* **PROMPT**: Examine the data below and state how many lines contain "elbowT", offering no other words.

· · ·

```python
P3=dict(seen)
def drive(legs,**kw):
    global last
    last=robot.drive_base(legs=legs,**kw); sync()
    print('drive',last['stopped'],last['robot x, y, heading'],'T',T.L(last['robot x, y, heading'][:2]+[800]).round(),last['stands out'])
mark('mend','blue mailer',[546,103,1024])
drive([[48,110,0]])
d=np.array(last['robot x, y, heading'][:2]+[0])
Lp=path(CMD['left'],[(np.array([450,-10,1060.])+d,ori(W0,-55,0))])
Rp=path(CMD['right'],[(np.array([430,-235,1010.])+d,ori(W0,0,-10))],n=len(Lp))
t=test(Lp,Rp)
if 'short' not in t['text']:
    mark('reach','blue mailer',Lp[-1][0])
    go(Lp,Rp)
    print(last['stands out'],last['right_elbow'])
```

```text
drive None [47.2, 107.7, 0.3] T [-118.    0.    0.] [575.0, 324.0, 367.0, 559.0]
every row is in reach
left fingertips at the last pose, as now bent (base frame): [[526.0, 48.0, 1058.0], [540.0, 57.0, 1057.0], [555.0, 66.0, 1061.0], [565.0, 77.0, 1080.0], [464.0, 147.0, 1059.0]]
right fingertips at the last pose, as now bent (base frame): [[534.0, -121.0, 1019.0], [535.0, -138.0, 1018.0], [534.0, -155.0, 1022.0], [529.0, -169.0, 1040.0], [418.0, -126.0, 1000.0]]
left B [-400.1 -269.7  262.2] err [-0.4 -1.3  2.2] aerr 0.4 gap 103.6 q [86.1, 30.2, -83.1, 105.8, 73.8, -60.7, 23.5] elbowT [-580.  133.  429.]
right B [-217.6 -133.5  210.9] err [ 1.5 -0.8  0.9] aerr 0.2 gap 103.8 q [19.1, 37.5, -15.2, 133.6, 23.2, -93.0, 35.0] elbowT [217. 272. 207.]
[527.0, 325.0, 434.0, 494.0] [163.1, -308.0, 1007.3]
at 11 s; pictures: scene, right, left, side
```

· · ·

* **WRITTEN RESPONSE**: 2